Teens polish their moves

ArreiS 2013 offers Newport Harbor students a chance to show their many talents on the dance floor.

March 21, 2013|By Rhea Mahbubani
  • Molly Manser, left, and Morgan Thomson perform "Maddy's Dance," a tribute to Maddy Boutelle, who died last year. Manser is Boutelle's cousin.
Molly Manser, left, and Morgan Thomson perform "Maddy's… (Courtesy Cristina…)

From jazz to musical theater and hip-hop to contemporary, it's all fair game at Newport Harbor High School's "ArreiS 2013."

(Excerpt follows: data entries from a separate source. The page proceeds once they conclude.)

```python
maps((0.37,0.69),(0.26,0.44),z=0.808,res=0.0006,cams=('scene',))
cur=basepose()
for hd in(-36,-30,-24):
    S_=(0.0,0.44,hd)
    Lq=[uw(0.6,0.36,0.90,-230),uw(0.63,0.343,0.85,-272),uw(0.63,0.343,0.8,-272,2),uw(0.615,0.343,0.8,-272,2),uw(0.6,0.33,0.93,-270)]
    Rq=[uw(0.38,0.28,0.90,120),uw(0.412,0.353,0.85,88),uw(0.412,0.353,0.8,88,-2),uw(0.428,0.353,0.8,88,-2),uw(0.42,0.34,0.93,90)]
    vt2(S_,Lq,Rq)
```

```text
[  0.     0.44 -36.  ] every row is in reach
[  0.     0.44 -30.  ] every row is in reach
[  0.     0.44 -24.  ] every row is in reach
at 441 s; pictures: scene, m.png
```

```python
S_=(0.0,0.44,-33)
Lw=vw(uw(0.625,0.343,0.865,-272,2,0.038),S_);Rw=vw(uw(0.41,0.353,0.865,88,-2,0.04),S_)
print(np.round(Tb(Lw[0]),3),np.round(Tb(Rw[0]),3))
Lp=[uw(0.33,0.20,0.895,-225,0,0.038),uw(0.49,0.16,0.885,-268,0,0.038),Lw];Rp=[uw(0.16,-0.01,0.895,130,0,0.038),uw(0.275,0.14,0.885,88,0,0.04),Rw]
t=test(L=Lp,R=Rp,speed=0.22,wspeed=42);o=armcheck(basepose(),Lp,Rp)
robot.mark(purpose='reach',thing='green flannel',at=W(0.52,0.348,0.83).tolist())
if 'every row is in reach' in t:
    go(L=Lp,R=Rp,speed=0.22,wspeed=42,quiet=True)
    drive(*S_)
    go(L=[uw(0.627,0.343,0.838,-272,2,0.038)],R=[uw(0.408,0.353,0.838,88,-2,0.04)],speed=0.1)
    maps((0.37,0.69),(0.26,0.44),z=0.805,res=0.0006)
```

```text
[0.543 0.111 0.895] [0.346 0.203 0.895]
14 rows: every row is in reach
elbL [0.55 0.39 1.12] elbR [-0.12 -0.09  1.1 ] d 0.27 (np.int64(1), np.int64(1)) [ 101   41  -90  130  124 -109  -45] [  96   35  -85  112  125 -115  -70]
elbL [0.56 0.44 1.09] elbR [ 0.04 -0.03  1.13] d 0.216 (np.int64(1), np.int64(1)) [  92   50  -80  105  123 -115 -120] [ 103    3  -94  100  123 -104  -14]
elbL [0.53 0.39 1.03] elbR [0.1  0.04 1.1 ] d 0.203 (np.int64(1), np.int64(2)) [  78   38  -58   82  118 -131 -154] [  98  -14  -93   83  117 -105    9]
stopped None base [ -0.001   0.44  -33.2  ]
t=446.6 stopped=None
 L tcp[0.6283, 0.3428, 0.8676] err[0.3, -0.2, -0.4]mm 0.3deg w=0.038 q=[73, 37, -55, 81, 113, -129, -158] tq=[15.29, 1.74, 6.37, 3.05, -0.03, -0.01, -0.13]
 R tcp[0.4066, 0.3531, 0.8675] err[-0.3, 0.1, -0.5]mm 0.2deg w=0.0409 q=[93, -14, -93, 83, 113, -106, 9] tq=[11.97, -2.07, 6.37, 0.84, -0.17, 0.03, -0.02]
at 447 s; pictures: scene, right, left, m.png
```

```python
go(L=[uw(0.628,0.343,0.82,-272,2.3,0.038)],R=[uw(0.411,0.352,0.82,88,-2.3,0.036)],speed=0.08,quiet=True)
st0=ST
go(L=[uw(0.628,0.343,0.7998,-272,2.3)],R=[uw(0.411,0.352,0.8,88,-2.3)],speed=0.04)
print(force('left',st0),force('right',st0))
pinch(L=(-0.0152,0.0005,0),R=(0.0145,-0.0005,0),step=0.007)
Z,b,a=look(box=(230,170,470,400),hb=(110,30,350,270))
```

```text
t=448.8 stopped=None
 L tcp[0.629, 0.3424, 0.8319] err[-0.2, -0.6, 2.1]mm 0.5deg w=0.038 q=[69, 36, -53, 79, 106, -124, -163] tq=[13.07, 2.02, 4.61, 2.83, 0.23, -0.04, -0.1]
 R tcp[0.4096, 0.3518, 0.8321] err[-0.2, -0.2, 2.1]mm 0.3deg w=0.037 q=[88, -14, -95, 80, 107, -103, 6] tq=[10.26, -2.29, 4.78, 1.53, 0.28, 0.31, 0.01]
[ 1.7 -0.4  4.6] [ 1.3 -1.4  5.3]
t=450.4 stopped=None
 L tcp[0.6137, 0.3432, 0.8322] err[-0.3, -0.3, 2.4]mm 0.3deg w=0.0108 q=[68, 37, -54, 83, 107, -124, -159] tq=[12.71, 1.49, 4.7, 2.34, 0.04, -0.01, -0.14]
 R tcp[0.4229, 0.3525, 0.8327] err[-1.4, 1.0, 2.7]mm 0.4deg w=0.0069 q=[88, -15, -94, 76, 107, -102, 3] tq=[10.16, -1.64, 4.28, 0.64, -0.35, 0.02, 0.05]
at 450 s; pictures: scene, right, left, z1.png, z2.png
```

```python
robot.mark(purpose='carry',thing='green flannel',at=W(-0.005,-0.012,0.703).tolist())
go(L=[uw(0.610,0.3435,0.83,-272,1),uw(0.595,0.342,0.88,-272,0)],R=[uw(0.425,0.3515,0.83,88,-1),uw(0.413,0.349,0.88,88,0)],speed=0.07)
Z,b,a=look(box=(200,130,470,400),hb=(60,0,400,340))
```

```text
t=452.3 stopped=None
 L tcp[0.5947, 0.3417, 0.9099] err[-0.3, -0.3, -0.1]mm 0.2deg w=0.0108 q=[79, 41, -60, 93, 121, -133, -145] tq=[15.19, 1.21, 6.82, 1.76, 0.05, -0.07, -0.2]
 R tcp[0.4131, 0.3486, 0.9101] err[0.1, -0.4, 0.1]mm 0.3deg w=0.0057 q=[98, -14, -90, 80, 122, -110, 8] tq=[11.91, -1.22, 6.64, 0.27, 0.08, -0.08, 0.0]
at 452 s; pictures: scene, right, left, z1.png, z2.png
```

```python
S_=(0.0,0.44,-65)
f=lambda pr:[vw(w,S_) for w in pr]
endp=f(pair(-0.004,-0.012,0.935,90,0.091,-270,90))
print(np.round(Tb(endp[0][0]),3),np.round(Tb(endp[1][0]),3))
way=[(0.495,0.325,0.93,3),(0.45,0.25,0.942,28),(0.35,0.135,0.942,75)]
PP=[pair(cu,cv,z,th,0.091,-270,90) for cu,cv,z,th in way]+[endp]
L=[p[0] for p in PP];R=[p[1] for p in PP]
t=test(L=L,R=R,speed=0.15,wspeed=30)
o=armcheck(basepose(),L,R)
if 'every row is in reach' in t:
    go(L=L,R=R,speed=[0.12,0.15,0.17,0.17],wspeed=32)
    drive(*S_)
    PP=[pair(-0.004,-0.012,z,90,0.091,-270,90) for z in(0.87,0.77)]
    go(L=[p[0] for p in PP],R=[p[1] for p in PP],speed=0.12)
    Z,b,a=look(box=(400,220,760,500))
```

The show, a potpourri of beginning and intermediate dancers and members of the junior varsity and varsity dance teams, runs until Saturday, spotlighting 133 students from freshman to seniors. A few football players and athletes also signed up for the troupe, which otherwise stars mostly girls.

The two-hour concert showcases 23 routines, including three solos and seven student-choreographed pieces.

Dance Team captain Kelsey Long created a solo routine labeled "All or Nothing," plus a group number called "Flock" — both fusions of jazz and contemporary.

"I love being able to express myself without words and being able to perform for people and bringing smiles to their faces," said Long, 18, of Newport Beach.

Overjoyed to share the stage with her best friends, Long, a dancing enthusiast since she was 3, said the dance team has served as a venue for several of her closest relationships, drawing together a dynamic mix.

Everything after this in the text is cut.